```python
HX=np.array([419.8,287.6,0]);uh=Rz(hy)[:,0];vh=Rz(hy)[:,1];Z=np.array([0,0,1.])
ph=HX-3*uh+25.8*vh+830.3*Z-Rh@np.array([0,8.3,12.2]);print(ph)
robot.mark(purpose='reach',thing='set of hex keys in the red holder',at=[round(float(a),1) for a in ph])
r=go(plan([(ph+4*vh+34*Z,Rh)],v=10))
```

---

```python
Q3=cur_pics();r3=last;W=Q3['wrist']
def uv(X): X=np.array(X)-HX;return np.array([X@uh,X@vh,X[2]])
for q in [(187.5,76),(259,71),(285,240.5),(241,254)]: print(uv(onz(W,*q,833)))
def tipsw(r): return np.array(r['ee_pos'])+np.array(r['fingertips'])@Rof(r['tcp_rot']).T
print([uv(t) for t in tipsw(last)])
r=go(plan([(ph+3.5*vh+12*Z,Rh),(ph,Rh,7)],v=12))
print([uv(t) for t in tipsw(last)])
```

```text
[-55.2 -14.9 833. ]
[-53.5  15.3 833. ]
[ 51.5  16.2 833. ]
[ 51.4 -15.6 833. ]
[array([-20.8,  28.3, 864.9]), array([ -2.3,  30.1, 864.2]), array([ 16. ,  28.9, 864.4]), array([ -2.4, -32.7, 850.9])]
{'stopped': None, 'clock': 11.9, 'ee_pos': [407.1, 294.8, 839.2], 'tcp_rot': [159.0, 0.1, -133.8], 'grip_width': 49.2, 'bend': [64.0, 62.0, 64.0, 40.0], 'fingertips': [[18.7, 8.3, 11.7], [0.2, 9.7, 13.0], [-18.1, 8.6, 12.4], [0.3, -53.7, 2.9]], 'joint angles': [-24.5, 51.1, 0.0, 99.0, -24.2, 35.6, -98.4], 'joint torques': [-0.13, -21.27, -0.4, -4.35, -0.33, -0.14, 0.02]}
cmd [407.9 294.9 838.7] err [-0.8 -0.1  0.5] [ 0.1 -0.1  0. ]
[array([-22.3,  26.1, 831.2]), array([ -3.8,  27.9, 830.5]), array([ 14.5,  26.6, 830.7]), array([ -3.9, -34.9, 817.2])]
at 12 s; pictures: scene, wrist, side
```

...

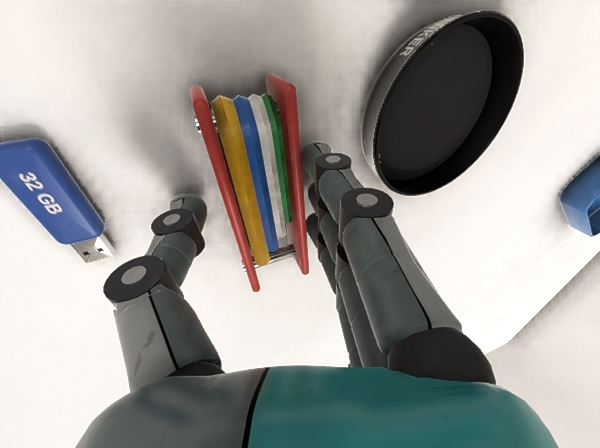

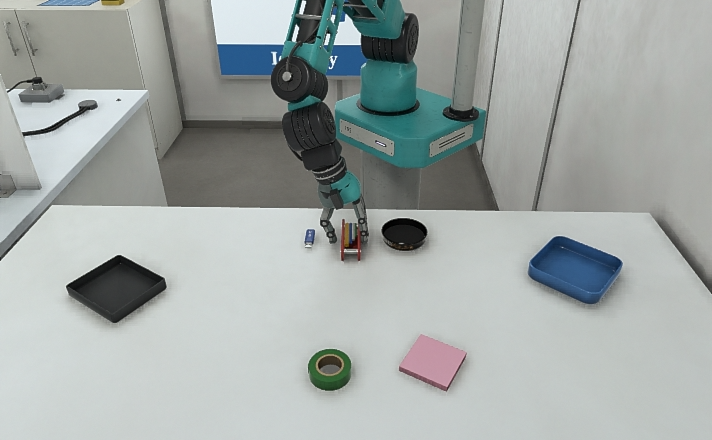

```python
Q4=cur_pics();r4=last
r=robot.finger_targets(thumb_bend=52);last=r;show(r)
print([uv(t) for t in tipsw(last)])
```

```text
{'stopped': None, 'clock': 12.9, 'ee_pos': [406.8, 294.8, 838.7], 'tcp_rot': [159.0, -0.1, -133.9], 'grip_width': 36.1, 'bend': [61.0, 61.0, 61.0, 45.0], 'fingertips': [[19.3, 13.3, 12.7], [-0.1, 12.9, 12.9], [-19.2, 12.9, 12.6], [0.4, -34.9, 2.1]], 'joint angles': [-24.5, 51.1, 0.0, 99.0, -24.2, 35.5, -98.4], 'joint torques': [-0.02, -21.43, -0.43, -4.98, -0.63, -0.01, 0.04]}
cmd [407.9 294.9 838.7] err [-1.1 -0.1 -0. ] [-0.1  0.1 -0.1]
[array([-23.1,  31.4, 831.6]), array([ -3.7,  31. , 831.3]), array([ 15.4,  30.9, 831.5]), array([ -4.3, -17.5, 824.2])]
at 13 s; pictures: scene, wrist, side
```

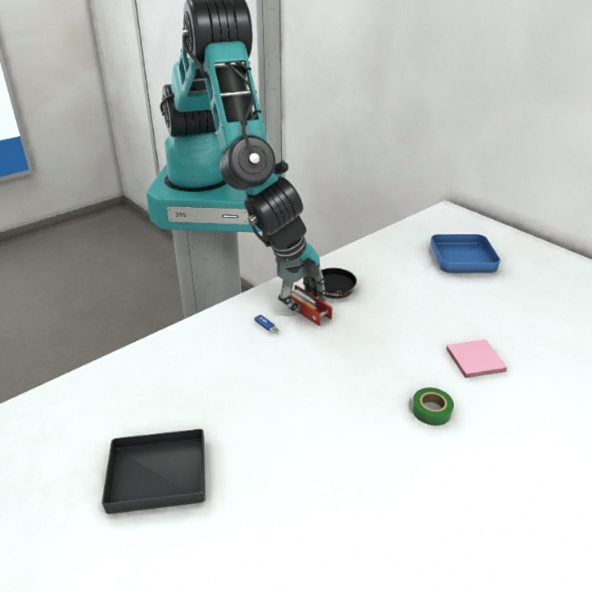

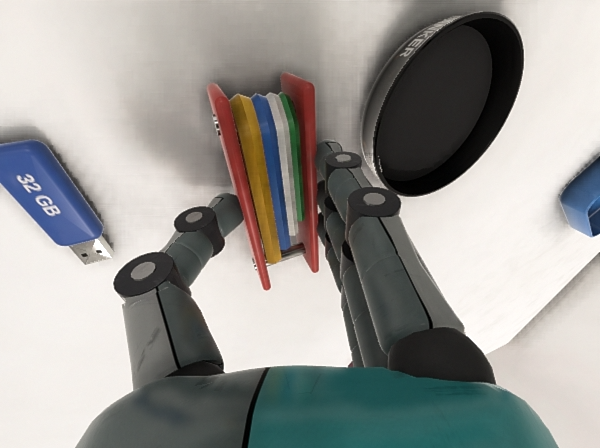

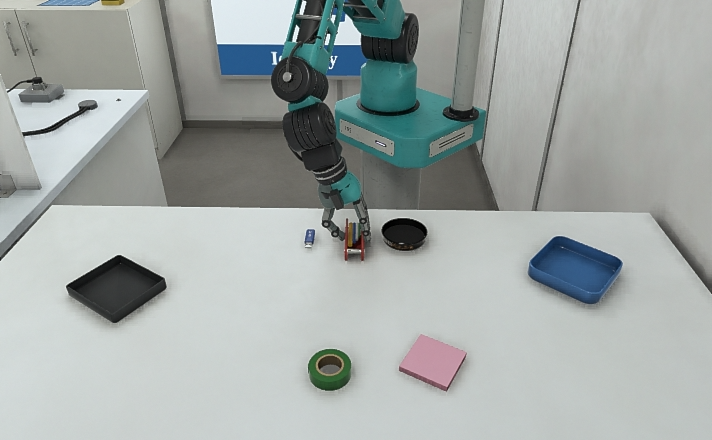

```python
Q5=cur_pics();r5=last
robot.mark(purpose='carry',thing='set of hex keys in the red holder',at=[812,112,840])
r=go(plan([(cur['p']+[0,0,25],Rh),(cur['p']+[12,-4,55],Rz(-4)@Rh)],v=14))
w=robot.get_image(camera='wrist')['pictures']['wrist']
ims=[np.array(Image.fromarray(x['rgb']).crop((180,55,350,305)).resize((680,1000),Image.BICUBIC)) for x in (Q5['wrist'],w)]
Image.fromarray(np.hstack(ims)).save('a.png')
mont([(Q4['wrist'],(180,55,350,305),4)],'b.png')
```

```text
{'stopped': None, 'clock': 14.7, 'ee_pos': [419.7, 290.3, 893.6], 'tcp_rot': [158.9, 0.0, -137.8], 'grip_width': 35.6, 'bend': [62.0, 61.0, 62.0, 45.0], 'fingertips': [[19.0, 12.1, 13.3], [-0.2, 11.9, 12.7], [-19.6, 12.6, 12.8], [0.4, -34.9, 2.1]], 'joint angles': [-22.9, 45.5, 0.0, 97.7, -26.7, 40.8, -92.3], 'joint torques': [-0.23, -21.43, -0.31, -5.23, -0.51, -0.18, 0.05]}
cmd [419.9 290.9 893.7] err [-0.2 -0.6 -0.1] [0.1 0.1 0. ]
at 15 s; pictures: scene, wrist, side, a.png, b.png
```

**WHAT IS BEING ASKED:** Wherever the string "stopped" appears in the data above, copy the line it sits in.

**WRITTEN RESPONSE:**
{'stopped': None, 'clock': 11.9, 'ee_pos': [407.1, 294.8, 839.2], 'tcp_rot': [159.0, 0.1, -133.8], 'grip_width': 49.2, 'bend': [64.0, 62.0, 64.0, 40.0], 'fingertips': [[18.7, 8.3, 11.7], [0.2, 9.7, 13.0], [-18.1, 8.6, 12.4], [0.3, -53.7, 2.9]], 'joint angles': [-24.5, 51.1, 0.0, 99.0, -24.2, 35.6, -98.4], 'joint torques': [-0.13, -21.27, -0.4, -4.35, -0.33, -0.14, 0.02]}
{'stopped': None, 'clock': 12.9, 'ee_pos': [406.8, 294.8, 838.7], 'tcp_rot': [159.0, -0.1, -133.9], 'grip_width': 36.1, 'bend': [61.0, 61.0, 61.0, 45.0], 'fingertips': [[19.3, 13.3, 12.7], [-0.1, 12.9, 12.9], [-19.2, 12.9, 12.6], [0.4, -34.9, 2.1]], 'joint angles': [-24.5, 51.1, 0.0, 99.0, -24.2, 35.5, -98.4], 'joint torques': [-0.02, -21.43, -0.43, -4.98, -0.63, -0.01, 0.04]}
{'stopped': None, 'clock': 14.7, 'ee_pos': [419.7, 290.3, 893.6], 'tcp_rot': [158.9, 0.0, -137.8], 'grip_width': 35.6, 'bend': [62.0, 61.0, 62.0, 45.0], 'fingertips': [[19.0, 12.1, 13.3], [-0.2, 11.9, 12.7], [-19.6, 12.6, 12.8], [0.4, -34.9, 2.1]], 'joint angles': [-22.9, 45.5, 0.0, 97.7, -26.7, 40.8, -92.3], 'joint torques': [-0.23, -21.43, -0.31, -5.23, -0.51, -0.18, 0.05]}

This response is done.